Si no paranormal, casi todos los artistas despliegan su trabajo dentro de un tinglado “parainstitucional”. Y esto implica desde las formas de hacerse con materiales y estudios hasta la emergencia de espacios privados que distribuyen prestigio y dinero. No hay que olvidar, en cualquier caso, el viaje requerido por la vereda oficial, que se resiste a estos cambios. Tampoco el enfrentamiento antinstitucional que, en algún caso, como el de Luis Manuel Otero Alcántara, ha implicado la cárcel y también una solidaridad gremial fuera de lo común.  

Tal vez en el arte contemporáneo cubano podamos trazar una línea zigzagueante en la que los años ochenta se configuraron a partir del experimento insólito de una cultura occidental sin mercado, mientras que los años noventa quedaron marcados por la combinación entre la asimilación del dinero y una diáspora extrema de la comunidad artística.

Los artistas surgidos en este siglo XXI han crecido, en alguna medida, entre la nostalgia por la crítica de los primeros y el pragmatismo de los segundos.
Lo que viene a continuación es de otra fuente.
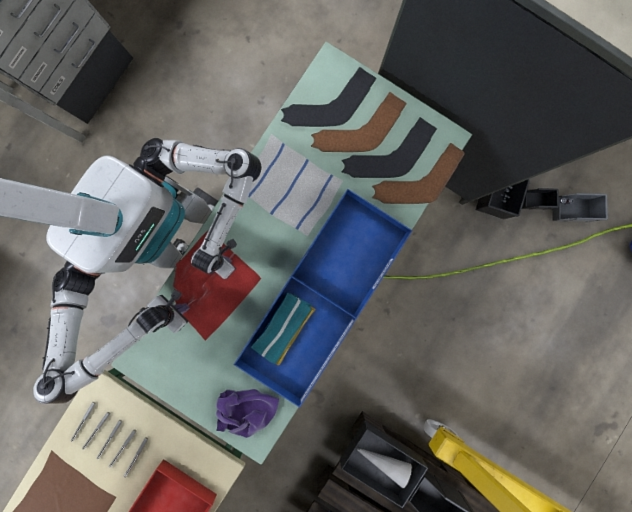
Pero han tenido la ventaja de la ubicuidad; saltando con descaro de instituciones oficiales a espacios privados con los mismos malabares con los que saltan entre Cuba y cualquier otro país sin que esto les suponga un problema de identidad o el perjuicio ideológico de antaño. Para esta primera generación cubana, psicológicamente posterior a la Guerra Fría, el futuro es esto que van quemando mientras las autoridades, sus opositores y sus respectivos intelectuales orgánicos se dedican a planificarlo. 

En esa cuerda, quizá valga la pena detenerse en las respuestas de dos músicos a los encontronazos entre el presente artístico y su repertorio de manipulaciones. La primera es de Kiko Faxas, que toma documentos fundadores de la Revolución —como La historia me absolverá o Palabras a los intelectuales, ambos de Fidel Castro— y mediante una aplicación los convierte en notas musicales. En la letanía delirante de un ruido ambiente que ya no nos dice nada.

La segunda es de Roberto Carcassés, pianista y director. Preguntado por cómo definiría el experimento musical que representa su grupo Interactivo, con el que ha revolucionado la escena musical cubana, Carcassés lo definió, lacónicamente, como una “democracia”.  

Esta diversidad sonora parece retumbar en un movimiento artístico que ha aprendido a vivir la democracia en una escala tangible, y por cuenta propia, sin esperar por un decreto de Estado que la conceda. 

Un movimiento entrenado, desde la cuna, para captar el mensaje condensado en los seis minutos que dura el video Generación. Esa alerta que nos previene de que toda ascensión a lo más alto viene acompañada por el vértigo. Y que ese vértigo siempre vendrá acompañado de un museo negro que nos arrastre a formar parte de su aterradora colección.


* El único capítulo que la serie Black Mirror dedica a un museo es “Black Museum”, una mezcla de terror, esperpento y tecnología de vanguardia (8 de julio de 2020).